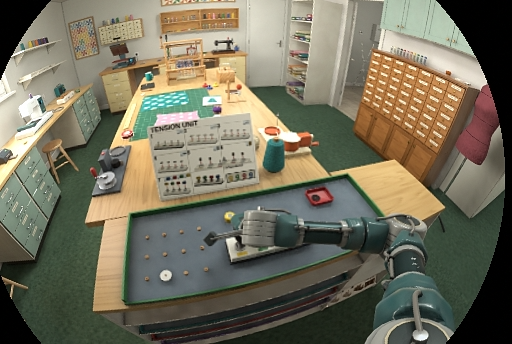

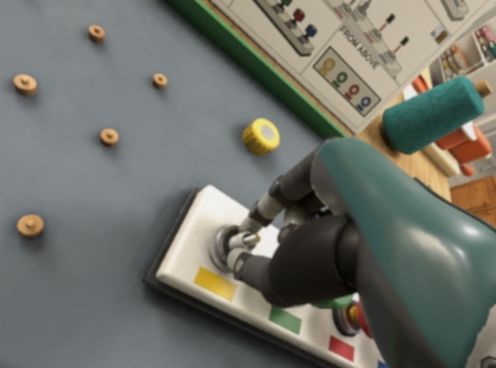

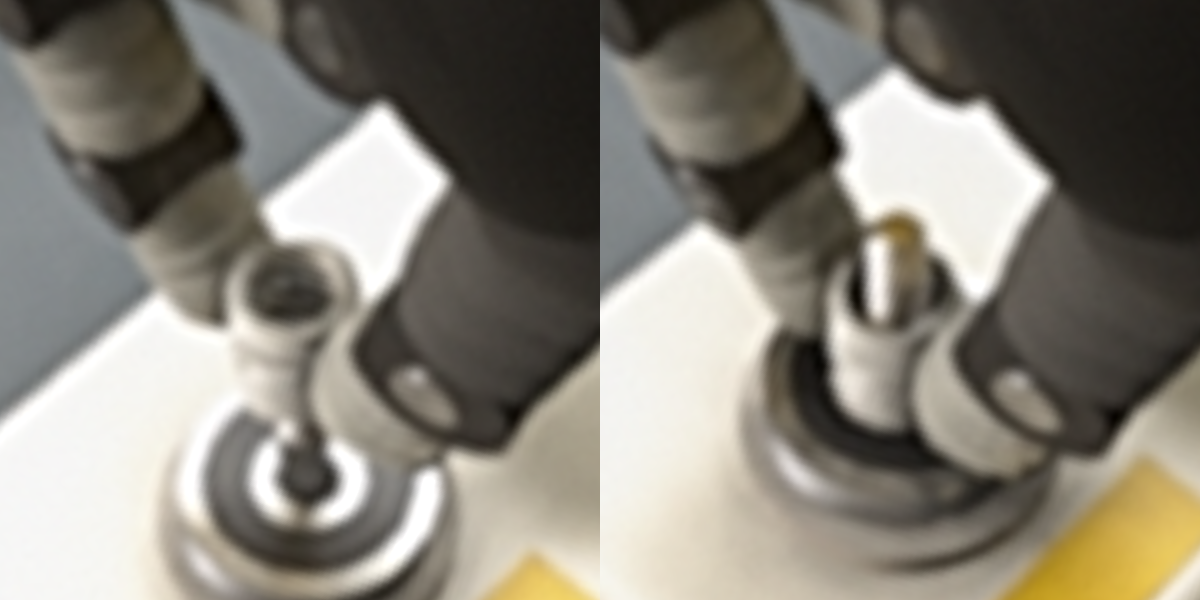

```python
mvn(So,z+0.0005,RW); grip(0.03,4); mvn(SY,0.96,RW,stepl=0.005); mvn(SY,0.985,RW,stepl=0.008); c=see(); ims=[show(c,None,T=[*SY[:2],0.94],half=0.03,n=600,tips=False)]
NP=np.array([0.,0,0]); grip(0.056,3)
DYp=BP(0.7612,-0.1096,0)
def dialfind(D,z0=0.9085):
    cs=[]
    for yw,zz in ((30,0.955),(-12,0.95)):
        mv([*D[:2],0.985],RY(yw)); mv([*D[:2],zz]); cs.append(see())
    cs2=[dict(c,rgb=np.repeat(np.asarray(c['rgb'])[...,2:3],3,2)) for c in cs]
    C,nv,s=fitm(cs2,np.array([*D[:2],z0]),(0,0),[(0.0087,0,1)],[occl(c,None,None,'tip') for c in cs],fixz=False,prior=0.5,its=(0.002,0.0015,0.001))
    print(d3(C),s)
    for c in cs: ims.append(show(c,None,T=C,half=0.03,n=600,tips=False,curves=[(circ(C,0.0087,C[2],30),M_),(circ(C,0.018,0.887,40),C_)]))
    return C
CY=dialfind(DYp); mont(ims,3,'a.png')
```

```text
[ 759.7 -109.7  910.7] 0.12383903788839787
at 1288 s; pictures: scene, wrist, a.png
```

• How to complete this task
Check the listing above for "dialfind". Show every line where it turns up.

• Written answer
def dialfind(D,z0=0.9085):
CY=dialfind(DYp); mont(ims,3,'a.png')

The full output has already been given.